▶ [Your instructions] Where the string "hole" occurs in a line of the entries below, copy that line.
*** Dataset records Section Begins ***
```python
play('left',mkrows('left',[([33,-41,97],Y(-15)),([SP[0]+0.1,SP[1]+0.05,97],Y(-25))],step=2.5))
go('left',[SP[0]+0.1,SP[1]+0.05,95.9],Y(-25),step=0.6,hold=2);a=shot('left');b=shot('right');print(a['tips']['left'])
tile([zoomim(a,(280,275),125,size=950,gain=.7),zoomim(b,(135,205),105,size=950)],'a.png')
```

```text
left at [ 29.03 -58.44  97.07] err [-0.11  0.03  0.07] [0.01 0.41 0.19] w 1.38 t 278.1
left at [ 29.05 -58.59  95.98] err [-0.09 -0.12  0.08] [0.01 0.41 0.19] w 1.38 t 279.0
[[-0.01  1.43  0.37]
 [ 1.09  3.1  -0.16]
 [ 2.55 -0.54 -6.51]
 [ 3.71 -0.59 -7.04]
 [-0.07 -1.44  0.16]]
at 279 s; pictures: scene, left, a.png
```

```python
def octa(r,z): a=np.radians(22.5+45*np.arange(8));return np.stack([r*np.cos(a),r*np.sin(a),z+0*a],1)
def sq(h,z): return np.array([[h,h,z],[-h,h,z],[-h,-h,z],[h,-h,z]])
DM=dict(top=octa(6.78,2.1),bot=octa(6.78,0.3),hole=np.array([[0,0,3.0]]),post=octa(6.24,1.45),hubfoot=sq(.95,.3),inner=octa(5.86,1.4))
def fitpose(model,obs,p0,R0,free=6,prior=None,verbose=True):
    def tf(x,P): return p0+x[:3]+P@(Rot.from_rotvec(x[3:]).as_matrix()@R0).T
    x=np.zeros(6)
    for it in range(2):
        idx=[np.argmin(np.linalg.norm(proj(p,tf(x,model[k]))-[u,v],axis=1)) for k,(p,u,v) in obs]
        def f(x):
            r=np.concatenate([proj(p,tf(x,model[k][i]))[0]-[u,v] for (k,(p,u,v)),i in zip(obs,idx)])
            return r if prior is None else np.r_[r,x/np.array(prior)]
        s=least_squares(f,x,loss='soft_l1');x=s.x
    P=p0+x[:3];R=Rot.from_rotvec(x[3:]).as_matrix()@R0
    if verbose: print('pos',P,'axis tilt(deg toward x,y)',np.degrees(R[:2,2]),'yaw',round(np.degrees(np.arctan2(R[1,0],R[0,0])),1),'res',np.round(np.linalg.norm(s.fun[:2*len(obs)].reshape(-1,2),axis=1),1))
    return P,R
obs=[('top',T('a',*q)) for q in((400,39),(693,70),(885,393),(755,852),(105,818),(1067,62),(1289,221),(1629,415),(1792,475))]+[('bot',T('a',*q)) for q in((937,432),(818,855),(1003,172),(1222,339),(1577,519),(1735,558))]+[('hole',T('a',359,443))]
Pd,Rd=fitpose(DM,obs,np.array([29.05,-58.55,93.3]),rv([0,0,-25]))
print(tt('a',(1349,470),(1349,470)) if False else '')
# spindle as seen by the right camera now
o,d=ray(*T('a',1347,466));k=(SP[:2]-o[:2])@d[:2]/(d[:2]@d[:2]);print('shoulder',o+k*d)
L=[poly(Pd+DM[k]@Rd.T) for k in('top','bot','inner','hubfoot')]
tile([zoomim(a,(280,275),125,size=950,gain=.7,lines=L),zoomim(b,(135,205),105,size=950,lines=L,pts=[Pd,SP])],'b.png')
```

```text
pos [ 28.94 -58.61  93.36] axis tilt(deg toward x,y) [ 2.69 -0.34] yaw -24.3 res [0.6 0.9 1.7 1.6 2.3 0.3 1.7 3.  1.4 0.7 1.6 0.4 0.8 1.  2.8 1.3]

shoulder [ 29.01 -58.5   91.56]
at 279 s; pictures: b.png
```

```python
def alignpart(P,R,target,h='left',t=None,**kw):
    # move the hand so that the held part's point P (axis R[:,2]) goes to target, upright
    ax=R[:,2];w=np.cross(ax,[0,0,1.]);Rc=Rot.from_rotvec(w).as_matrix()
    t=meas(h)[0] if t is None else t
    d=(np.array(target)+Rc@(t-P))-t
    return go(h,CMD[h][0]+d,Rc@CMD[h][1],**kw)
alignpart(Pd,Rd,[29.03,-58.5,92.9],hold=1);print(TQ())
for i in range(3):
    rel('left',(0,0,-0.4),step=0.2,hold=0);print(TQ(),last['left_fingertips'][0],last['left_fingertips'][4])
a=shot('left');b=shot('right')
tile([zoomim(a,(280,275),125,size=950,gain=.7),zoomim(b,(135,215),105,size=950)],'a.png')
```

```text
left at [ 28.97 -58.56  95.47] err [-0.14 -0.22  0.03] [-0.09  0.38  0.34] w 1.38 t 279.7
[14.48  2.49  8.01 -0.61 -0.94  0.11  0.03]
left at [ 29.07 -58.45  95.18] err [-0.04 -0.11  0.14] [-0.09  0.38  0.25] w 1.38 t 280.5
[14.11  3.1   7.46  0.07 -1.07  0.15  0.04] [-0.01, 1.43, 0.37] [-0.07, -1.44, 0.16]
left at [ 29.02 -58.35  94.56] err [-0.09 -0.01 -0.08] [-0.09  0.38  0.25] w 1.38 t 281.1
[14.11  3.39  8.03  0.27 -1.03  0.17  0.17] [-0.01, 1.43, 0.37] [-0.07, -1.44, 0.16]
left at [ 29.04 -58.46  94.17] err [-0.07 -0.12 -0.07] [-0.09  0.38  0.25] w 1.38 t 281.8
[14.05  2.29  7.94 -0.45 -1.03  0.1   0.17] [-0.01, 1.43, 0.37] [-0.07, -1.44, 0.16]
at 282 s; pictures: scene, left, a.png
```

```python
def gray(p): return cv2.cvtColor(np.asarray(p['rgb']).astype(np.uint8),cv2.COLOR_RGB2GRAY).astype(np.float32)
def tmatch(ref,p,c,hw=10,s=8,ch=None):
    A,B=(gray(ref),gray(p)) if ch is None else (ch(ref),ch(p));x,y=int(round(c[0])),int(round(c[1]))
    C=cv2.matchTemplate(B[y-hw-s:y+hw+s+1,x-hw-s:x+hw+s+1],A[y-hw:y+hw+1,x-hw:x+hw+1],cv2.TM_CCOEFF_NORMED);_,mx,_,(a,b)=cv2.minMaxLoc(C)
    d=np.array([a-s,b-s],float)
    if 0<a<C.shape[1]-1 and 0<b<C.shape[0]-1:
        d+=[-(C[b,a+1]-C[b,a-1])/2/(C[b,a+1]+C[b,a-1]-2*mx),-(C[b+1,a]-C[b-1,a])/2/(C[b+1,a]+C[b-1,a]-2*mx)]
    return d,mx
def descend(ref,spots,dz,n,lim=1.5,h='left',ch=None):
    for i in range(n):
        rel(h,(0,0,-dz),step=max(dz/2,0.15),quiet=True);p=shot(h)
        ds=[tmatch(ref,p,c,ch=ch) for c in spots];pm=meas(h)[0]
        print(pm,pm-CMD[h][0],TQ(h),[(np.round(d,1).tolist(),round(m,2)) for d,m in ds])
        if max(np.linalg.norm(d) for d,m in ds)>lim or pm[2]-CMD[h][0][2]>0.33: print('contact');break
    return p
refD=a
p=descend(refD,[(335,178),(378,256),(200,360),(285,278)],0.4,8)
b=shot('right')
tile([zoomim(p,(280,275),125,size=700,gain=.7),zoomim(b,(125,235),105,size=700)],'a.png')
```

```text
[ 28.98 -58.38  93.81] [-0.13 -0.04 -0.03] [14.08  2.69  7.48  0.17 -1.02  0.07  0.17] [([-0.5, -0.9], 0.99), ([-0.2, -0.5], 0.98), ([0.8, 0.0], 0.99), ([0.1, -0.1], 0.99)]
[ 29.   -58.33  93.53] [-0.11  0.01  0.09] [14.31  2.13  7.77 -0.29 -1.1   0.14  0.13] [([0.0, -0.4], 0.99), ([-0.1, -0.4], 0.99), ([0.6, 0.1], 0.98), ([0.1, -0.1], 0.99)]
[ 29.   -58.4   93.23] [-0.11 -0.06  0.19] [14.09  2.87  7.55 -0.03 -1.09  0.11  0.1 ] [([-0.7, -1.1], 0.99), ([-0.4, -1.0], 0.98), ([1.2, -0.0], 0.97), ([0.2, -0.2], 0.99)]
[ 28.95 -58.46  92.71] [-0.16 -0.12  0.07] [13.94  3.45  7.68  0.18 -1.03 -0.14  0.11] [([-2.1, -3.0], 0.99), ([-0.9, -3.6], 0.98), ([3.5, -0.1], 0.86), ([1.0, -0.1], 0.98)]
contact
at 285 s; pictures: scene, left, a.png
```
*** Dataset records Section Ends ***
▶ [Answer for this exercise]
DM=dict(top=octa(6.78,2.1),bot=octa(6.78,0.3),hole=np.array([[0,0,3.0]]),post=octa(6.24,1.45),hubfoot=sq(.95,.3),inner=octa(5.86,1.4))
obs=[('top',T('a',*q)) for q in((400,39),(693,70),(885,393),(755,852),(105,818),(1067,62),(1289,221),(1629,415),(1792,475))]+[('bot',T('a',*q)) for q in((937,432),(818,855),(1003,172),(1222,339),(1577,519),(1735,558))]+[('hole',T('a',359,443))]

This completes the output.